Sustainable agriculture experts in the United States, such as the Union of Concerned Scientists, argue the highly concentrated agriculture industry is incapable of switching to agricultural practices that are truly sustainable. This vision of agriculture imagines an end to the current highly concentrated state of the industry, in which a tiny fraction of the total number of U.S. farms produce most of the food, and a return to the days when the norm was small and medium growers who lived on their farm and had a deep relationship to the land.
In this scenario, farms would require a larger workforce of skilled labor, because growing crops sustainably requires more knowledge, attention, and care than the “assembly-line” techniques of today. The industrial model of agriculture used to grow most crops in the United States often entails enormous fields of a single, annual species, large quantities of pesticides and artificial fertilizer, and off-site management.
In contrast, sustainable agriculture treats a farm like what it is—an ecosystem. It often involves planting different kinds of plants together, sparking interactions that reduce the need for pesticides and fertilizer.
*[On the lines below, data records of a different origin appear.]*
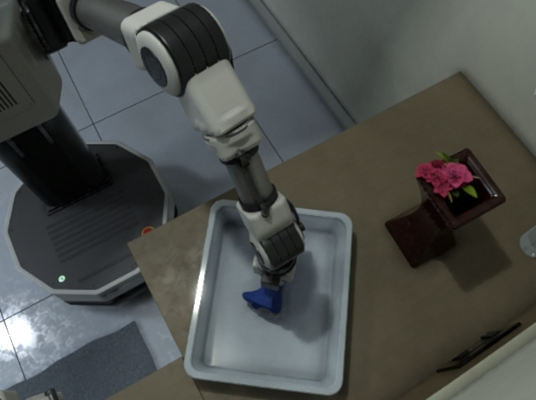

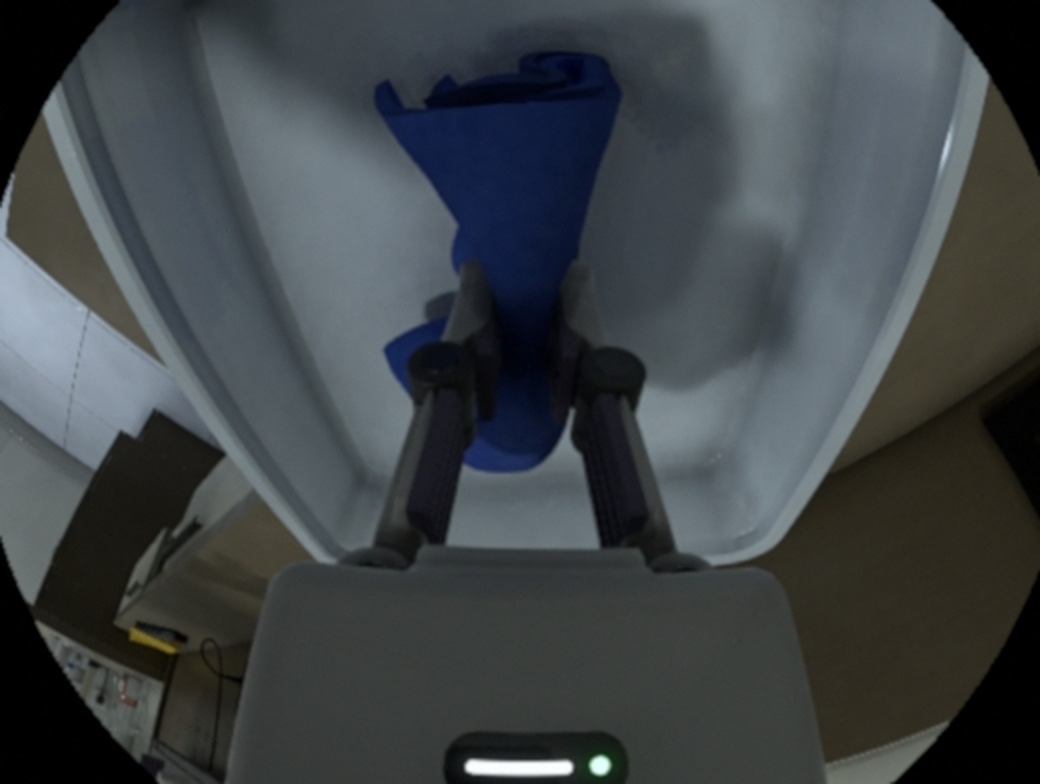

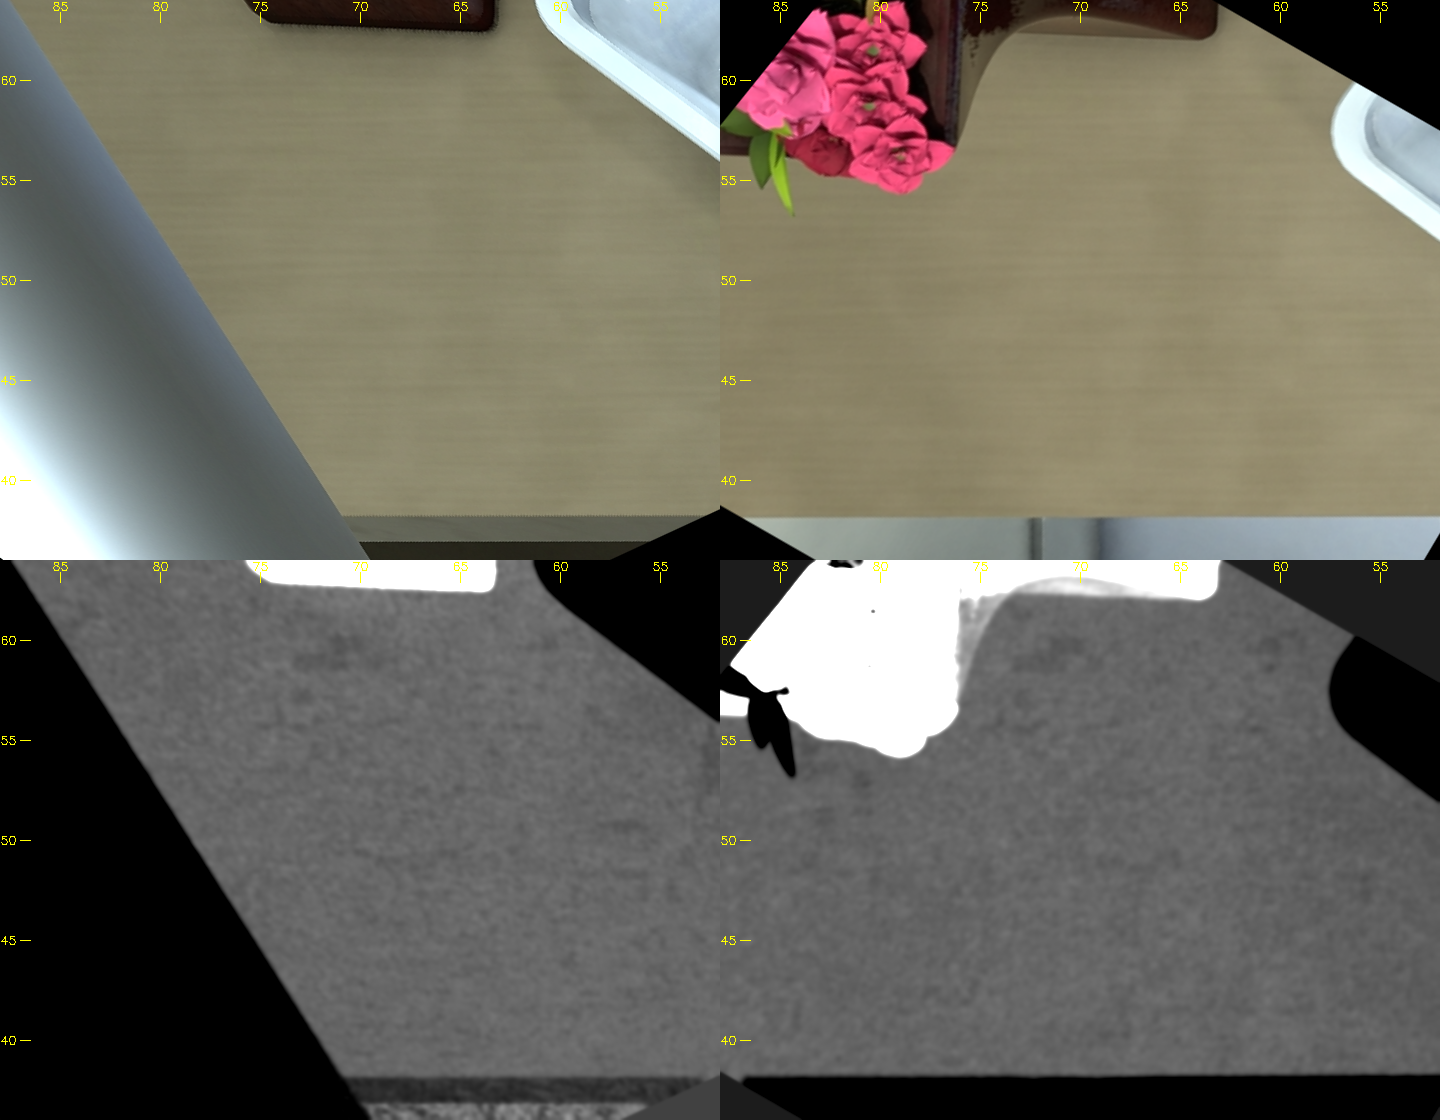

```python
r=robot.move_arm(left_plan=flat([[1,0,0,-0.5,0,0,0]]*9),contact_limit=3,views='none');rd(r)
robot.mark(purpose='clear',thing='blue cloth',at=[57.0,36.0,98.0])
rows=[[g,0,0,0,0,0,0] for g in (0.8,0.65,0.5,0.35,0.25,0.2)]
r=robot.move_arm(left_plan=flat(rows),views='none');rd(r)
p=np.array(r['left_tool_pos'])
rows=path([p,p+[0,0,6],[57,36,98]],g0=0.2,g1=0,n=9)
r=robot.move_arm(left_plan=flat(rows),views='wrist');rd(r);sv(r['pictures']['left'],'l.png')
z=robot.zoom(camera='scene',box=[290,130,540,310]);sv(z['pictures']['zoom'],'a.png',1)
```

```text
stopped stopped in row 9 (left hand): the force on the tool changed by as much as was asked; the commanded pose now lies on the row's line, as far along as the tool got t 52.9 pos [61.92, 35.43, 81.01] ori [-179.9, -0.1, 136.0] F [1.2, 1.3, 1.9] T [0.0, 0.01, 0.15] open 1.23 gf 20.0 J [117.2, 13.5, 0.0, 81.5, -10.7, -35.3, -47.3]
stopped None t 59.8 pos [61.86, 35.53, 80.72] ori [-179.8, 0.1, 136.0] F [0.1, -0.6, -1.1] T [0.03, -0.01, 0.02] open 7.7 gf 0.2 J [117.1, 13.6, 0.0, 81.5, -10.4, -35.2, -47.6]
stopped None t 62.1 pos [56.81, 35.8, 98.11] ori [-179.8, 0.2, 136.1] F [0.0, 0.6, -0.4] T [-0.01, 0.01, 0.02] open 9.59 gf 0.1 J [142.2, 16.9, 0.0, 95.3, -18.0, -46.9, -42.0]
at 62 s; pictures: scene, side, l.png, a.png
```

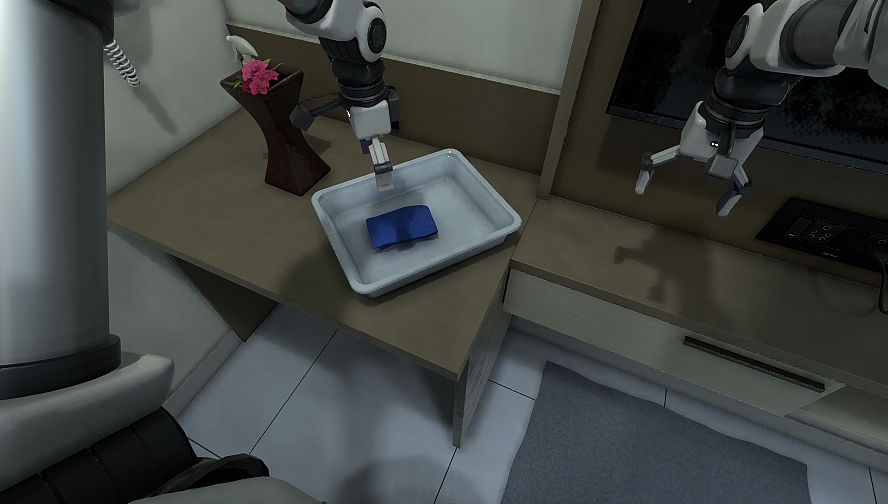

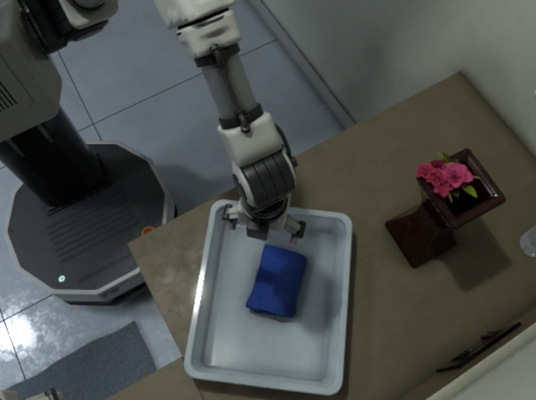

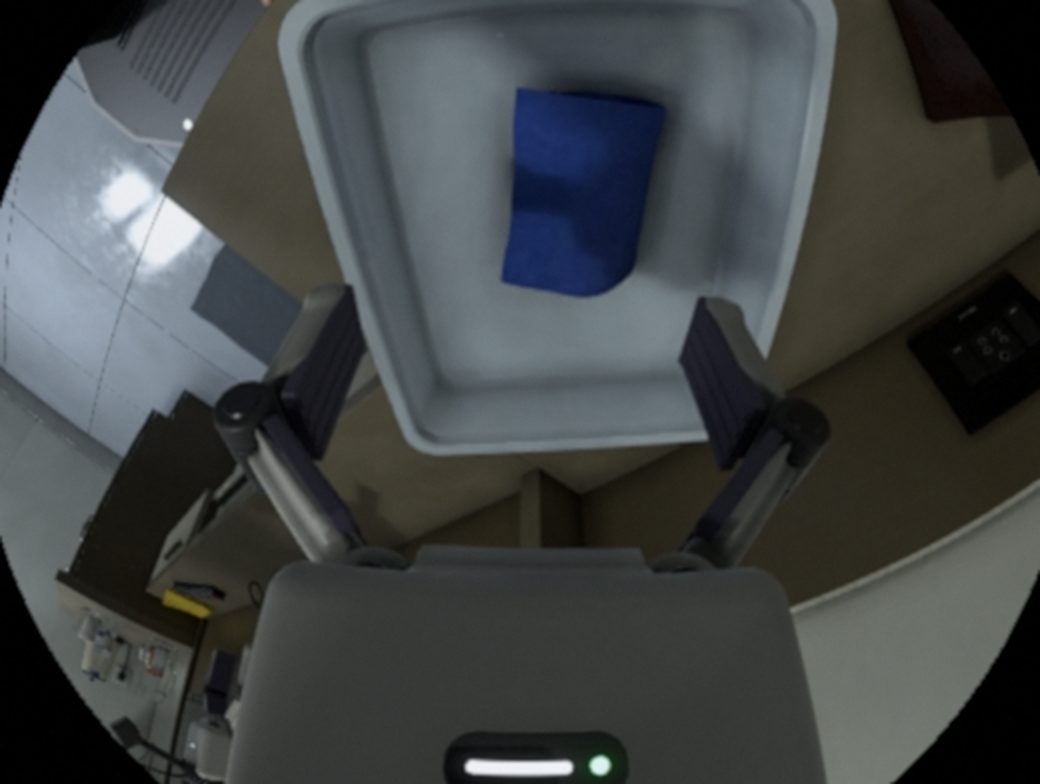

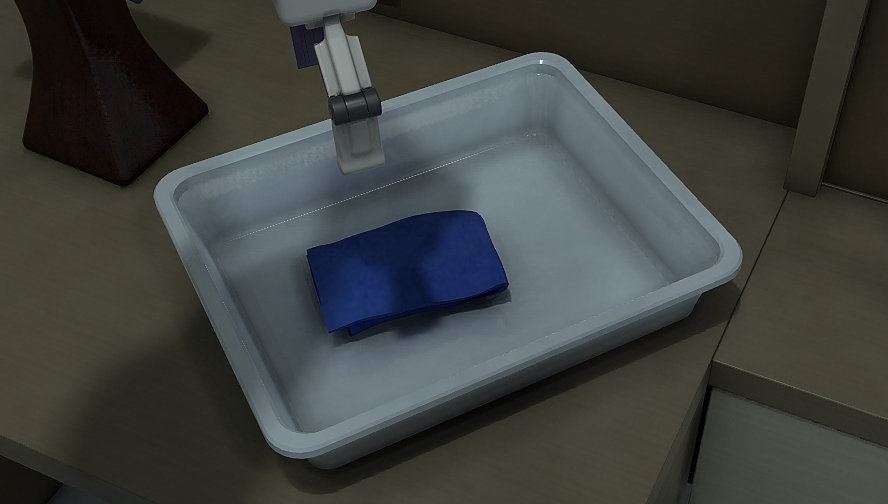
The industrial model may be more efficient when huge amounts of farmland are owned by one company and the costs of externalities–like dying rural economies, soil and water depletion, and public health costs from climate change and pollution are not paid for. The sustainable model, however, actually produces more food per dollar when these costs—which are measurable—are taken into account. In addition, if most crops were produced on small or medium farms, agriculture would employ more skilled labor and operate more efficiently.
Experts believe this transition will never happen if the large agribusiness companies that have come to control most of the market continue to make record profits and hold powerful political sway. The high profitability of these concentrated, industrial agricultural companies is dependent on paying farmworkers poverty-level wages. So by fighting for improved conditions and higher wages for farmworkers, we are fighting for more sustainable agriculture, and vice versa.
The story of sustainable agriculture and the consequences of its implementation is as large and multifaceted as an ecosystem itself. Nonetheless, due to the very serious issues outlined at the beginning of this article, and the many solutions provided by sustainability, it is a story to which all of us may soon need to pay more attention.